This  interrelation  between  the
      office and its abuse if severed would render Section 6 devoid  of  any
      meaning. And  this  interrelation  clearly  provides  a  clue  to  the
      understanding of the provision in Section 6 providing for sanction  by
      a competent authority who would be able to judge  the  action  of  the
      public servant before removing the bar, by granting sanction,  to  the
      taking of the cognizance of offences by the court against  the  public
      servant.
Therefore, it unquestionably follows  that  the  sanction  to
      prosecute can be given by an authority competent to remove the  public
      servant from the office which he has misused or  abused  because  that
      authority alone would be able to know whether there has been a  misuse
      or abuse of the office  by  the  public  servant  and  not  some  rank
      outsider. By a  catena  of  decisions,  it  has  been  held  that  the
      authority entitled to grant sanction must apply its mind to the  facts
      of the case, evidence collected  and  other  incidental  facts  before
      according sanction. 
A grant of sanction is not an idle formality but a
      solemn and sacrosanct act which removes the umbrella of protection  of
      government servants against frivolous prosecutions and  the  aforesaid
      requirements must therefore, be  strictly  complied  with  before  any
      prosecution could be launched  against  public  servants.  (See  Mohd.
      Iqbal Ahmad v. State of Andhra Pradesh, [1979]  2  S.C.R.  1007).  The
      Legislature advisedly conferred power on the  authority  competent  to
      remove the public servant from the office to grant  sanction  for  the
      obvious reason that that authority alone would be able, when facts and
      evidence are placed before him, to judge whether a serious offence  is
      committed or the prosecution is either frivolous or speculative.
That
      authority alone would be competent  to  judge  whether  on  the  facts
      alleged, there has been an abuse or  misuse  of  office  held  by  the
      public servant.
That authority would be in a position to know what was
      the power conferred on the office which the public servant holds,  how
      that power could be abused for corrupt motive and whether prima  facie
      it has been so done.
That competent authority  alone  would  know  the
      nature and functions discharged by  the  public  servant  holding  the
      office and whether the same has been abused  or  misused.  It  is  the
      vertical hierarchy between  the  authority  competent  to  remove  the
      public servant from that office and the nature of the office  held  by
      the public  servant  against  whom  sanction  is  sought  which  would
      indicate a hierarchy and which would therefore,  permit  inference  of
      knowledge about the functions and duties of the office and its  misuse
      or abuse by the public servant.
  That is why  the  legislature  clearly
      provided that  that  authority  alone  would  be  competent  to  grant
      sanction which is entitled to remove the public servant  against  whom
      sanction is sought from the office.

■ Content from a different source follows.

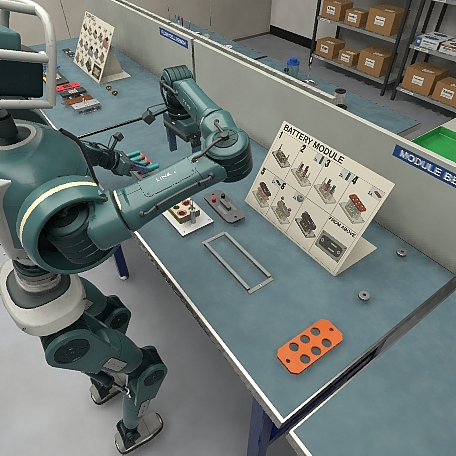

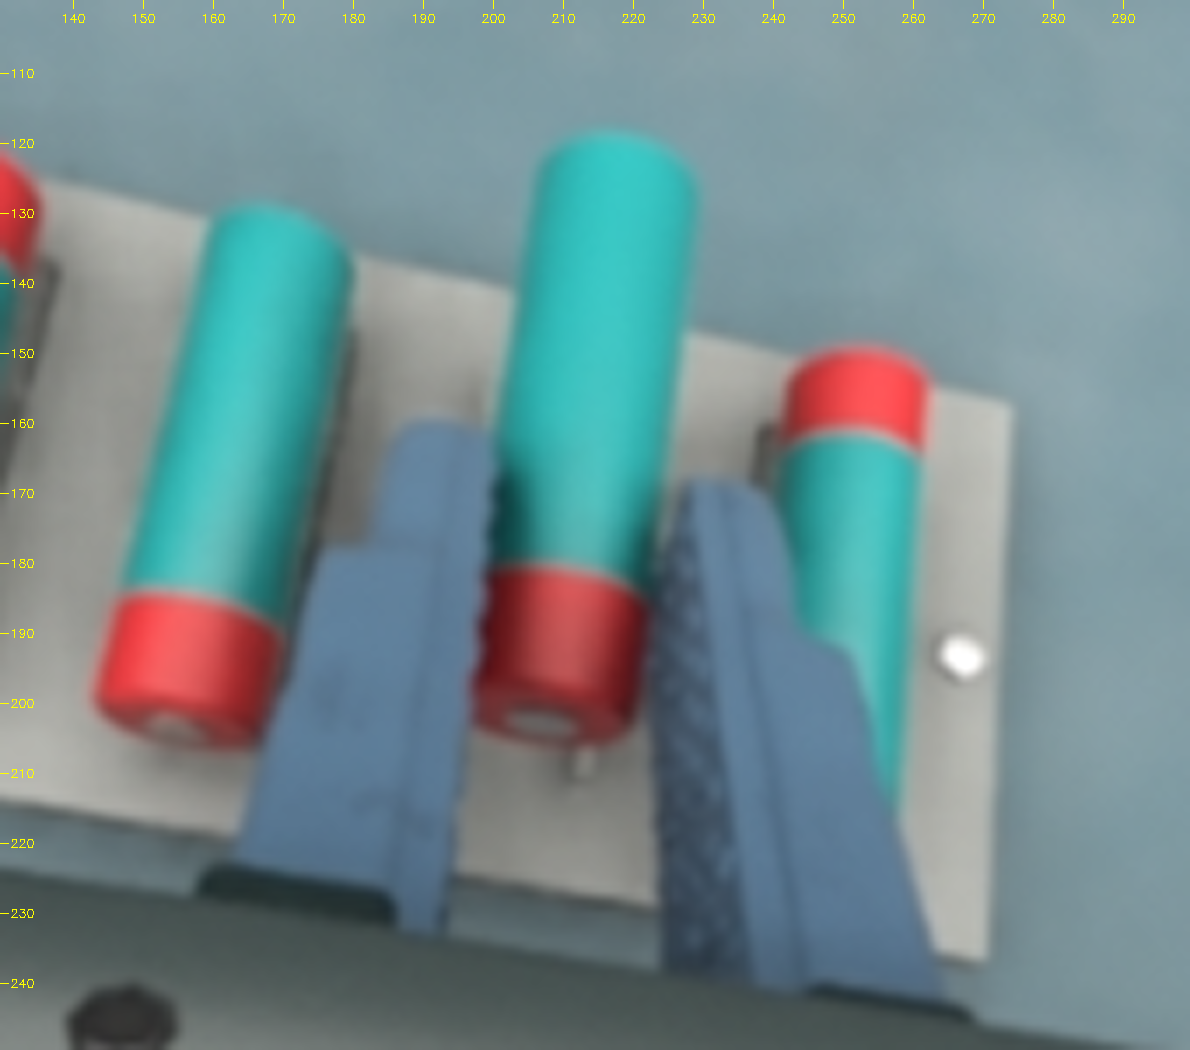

      24.   Now if the public servant holds two offices and he is accused of
      having abused one and from which he is removed but continues  to  hold
      the other which is neither alleged to have been used nor abused, is  a
      sanction of the authority competent to  remove  him  from  the  office
      which is neither alleged or shown  to  have  been  abused  or  misused
      necessary?
The submission is that if  the  harassment  of  the  public
      servant by a frivolous prosecution and criminal waste of his  time  in
      law courts keeping him away from  discharging  public  duty,  are  the
      objects underlying Section 6, the same would be defeated if it is held
      that the sanction of  the  latter  authority  is  not  necessary.
The
      submission does not commend to us.
We fail to see  how  the  competent
      authority entitled to remove the public servant from an  office  which
      is neither alleged to have been used or abused would be able to decide
     
whether the prosecution is frivolous or tendentious.
An  illustration
      was posed to the learned counsel that a Minister who is indisputably a
      public servant greased his palms by abusing his  office  as  Minister,
      and then ceased to hold the office before the court was called upon to
      take cognizance of the offence against him and therefore, sanction  as
      contemplated by Section  6  would  not  be  necessary;  but  if  after
      committing the offence and before the date of taking of cognizance  of
      the offence, he was elected as a Municipal President in which capacity
      he was a public servant under the  relevant  Municipal  law,  and  was
      holding that office on the date  on  which  court  proceeded  to  take
      cognizance of the offence committed by him  as  a  Minister,  would  a
      sanction be necessary and that too  of  that  authority  competent  to
      remove him from the office of the Municipal President. The answer  was
      in affirmative. But the very illustration would show that such  cannot
      be the law. Such an interpretation of Section 6 would render it  as  a
      shield to  an  unscrupulous  public  servant.  Someone  interested  in
      protecting may shift him from one office of public servant to  another
      and thereby defeat the process of law. One can legitimately envisage a
      situation wherein a person may hold a dozen  different  offices,  each
      one clothing him with the status of a public servant under Section  21
      IPC and even if he has abused only one office for which  either  there
      is a valid sanction to prosecute him or he has  ceased  to  hold  that
      office by the time court was called upon to take  cognizance,  yet  on
      this assumption, sanction of 11 different competent  authorities  each
      of which was entitled to remove him from 11 different  public  offices
      would be necessary before the court can take cognizance of the offence
      committed by such public servant, while abusing one  office  which  he
      may have ceased to hold.
Such an interpretation  is  contrary  to  all
      canons of construction and leads to an absurd  and  product  which  of
      necessity  must  be  avoided.
Legislation  must  at  all   costs   be
      interpreted in such a way that it would  not  operate  as  a  rougue's
      charter. (See Davis & Sons Ltd. v. Atkins)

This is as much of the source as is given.